After long legal battle, Peru confirms woman's right to euthanasia

·2 min read

LIMA (Reuters) - After a long legal battle in Peru for the right of an assisted death, Ana Estrada said she now feels free to avoid suffering from an incurable and debilitating illness that has plagued her for three decades.

The Peruvian Supreme Court this week confirmed a prior ruling that allows Estrada, a 44-year-old psychologist, to end her life after a five-year legal battle and years of illness.

Under Peruvian law, assisting someone's suicide and killing a terminally ill patient are punishable with prison time.

In a deeply Roman Catholic country where abortion and gay marriage remain illegal, the court's decision is seen as a milestone in the debate over euthanasia. In Latin America, only Colombia allows the procedure, but under certain conditions.

"This victory will help me better cope with this imminent, inevitable deterioration of the disease. It will give me peace of mind and calm," she told Reuters.

Estrada suffers from polymyositis, a rare disease that attacks her muscles with a degenerative deterioration. She has spent most of her life lying prostrate in a bed connected to a mechanical respirator and with almost daily assistance from a nurse.

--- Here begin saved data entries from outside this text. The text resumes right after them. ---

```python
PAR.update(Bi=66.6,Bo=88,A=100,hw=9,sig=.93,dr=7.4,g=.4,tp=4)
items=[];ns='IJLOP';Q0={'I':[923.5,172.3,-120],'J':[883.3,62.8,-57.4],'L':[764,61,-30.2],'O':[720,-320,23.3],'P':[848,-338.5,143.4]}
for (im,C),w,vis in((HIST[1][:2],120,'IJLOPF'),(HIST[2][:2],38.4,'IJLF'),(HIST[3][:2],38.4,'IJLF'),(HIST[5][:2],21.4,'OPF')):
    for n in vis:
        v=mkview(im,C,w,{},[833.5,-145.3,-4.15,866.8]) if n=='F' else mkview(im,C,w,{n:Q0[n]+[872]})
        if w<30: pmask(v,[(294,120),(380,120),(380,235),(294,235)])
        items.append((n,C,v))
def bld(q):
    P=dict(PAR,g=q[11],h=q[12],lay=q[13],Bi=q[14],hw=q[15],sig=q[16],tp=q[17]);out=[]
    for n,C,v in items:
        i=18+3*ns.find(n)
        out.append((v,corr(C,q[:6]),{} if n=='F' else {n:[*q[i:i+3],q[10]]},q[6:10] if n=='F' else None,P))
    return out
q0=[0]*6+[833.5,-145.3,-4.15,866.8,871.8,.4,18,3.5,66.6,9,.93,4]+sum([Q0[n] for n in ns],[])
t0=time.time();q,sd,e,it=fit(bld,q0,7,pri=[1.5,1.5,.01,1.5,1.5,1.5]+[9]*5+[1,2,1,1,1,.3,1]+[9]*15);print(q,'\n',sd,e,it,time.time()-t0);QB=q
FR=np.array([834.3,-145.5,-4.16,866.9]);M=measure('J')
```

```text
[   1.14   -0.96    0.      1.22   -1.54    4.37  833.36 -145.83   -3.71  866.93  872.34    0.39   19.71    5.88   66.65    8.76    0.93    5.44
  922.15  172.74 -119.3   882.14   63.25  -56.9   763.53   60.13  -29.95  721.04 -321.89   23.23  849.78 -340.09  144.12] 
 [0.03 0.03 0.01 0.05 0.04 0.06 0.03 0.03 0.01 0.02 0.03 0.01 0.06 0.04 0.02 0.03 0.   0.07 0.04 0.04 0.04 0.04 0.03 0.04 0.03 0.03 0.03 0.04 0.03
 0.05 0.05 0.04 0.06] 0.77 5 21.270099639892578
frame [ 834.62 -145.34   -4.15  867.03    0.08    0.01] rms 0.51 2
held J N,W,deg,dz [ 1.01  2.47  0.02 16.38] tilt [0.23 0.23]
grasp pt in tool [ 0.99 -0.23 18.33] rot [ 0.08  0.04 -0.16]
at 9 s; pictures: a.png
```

The Supreme Court ruling issued this week ratifies a previous court decision requiring Peru's state health insurance to provide "all the conditions" for Estrada's euthanasia, which must be executed within a period of 10 days from the date she expresses her will to end her life.

The Supreme Court exempted the doctor who eventually supplies a drug intended to end Estrada's life from any punishment.

"Why death with dignity? Because I want to avoid suffering, I want to avoid pain, but above all because this is about life and it is about freedom," Estrada said, lying in bed after her nurse placed a pillow on her.

"Establishing the right to death is a fundamental precedent. It is the first case and it is irrevocable, and it allows Ana Estrada to be able to make a decision to end her life at a certain time," said Walter Gutierrez, Estrada's lawyer and a former ombudsman.